22 Another matter which enters the scales is the prospect that in mid-November Johnson may give evidence in which case the affidavits will be read in open court, pass into the public domain and be available for any purpose, including an investigation by ASIC or the DPP. I raised the question with Counsel for the fifth defendant whether, in those circumstances, the application was premature. Counsel submitted, correctly in my view, that that consideration was not determinative because if it was, there would be little need to release or modify the implied undertaking to the court. One would simply wait until the matter was canvassed in open court. While not determinative, I am of the view that the consideration is significant, the more so because ASIC and the DPP have been apprised of the allegation that Johnson committed criminal offences and have evinced a lack of urgency with respect to any investigation.
23 In the circumstances of this case, weighing the issues as I do, I have concluded that the motion should be dismissed. If Johnson returns to Australia and gives evidence at trial, the information will be available for scrutiny by ASIC and the DPP. If he does not, a new application can be made.

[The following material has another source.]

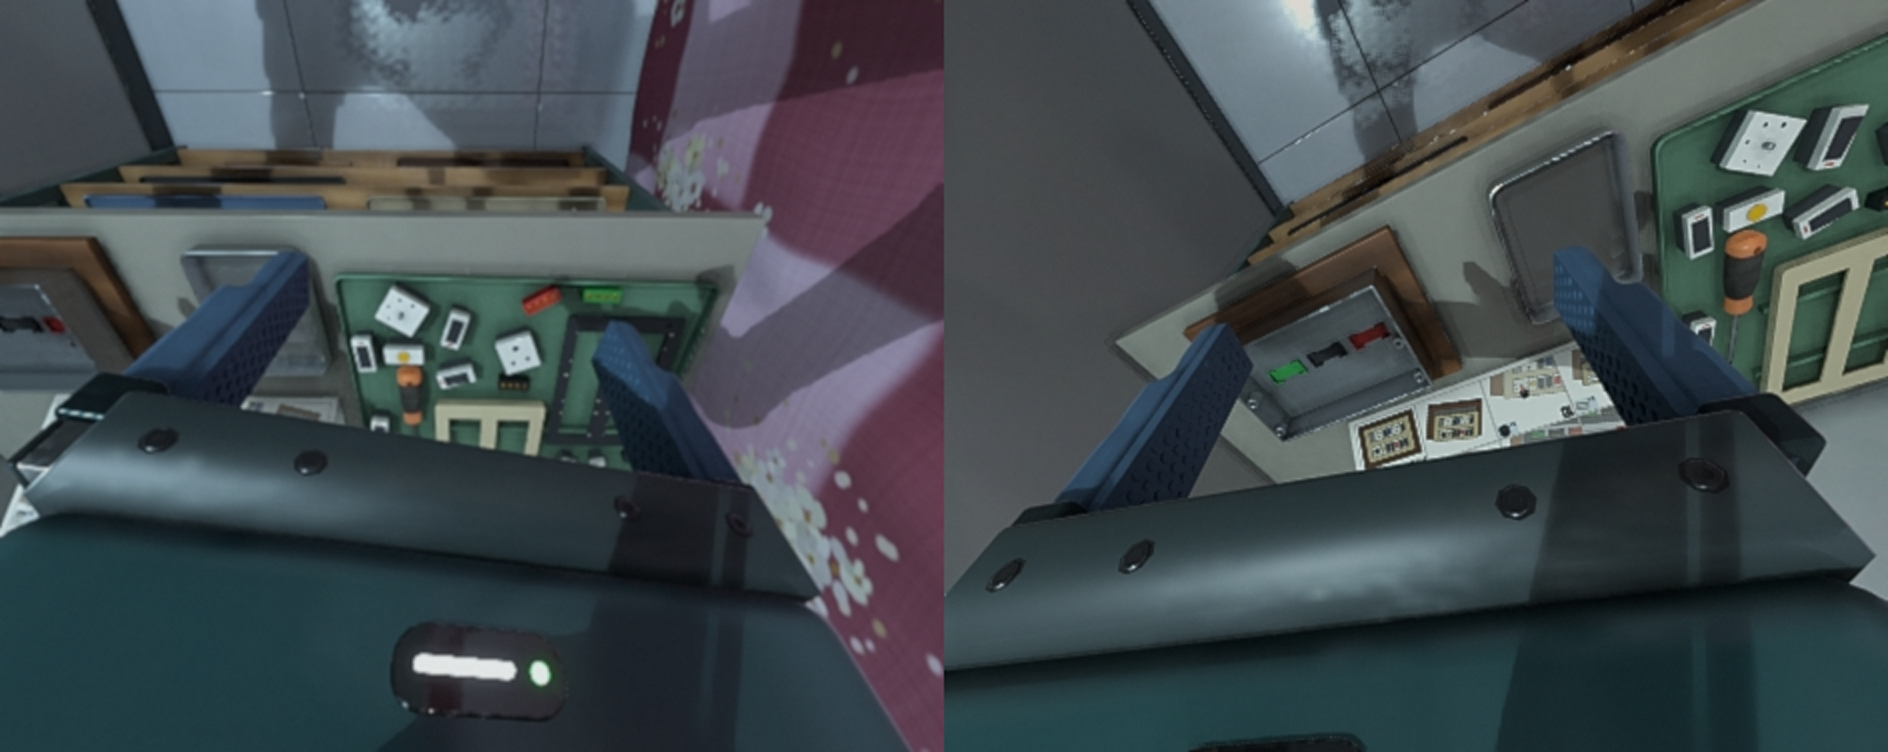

24 The plaintiff and the fifth defendant made detailed submissions on whether and to what extent the communications in the Material remained the subject of legal professional privilege. The plaintiff argued that common law privilege remained until the documents are read in open court. The fifth defendant argued that since many of the communications in the Material had been incorporated into particulars, the privilege had been lost. It was further argued that it was appropriate, in view of recent decisions of the High Court, to expand the notion of the limited waiver formerly thought to be associated with disclosure of privileged witness statements to an opponent under court order. Finally, it was submitted that a release from or modification of the undertaking not to use information in privileged communications, access to which was gained in the court process, for some collateral or ulterior purpose, presupposed that privilege was lost.
25 These are important issues which, in view of the approach I have taken to the motion, are inappropriate for resolution in this application.
26 I propose to dismiss the notice of motion. I will hear the parties on costs. I would have thought it appropriate to order the fifth defendant to pay the plaintiff's costs of the motion and to make no order as to the costs of the first and second defendants.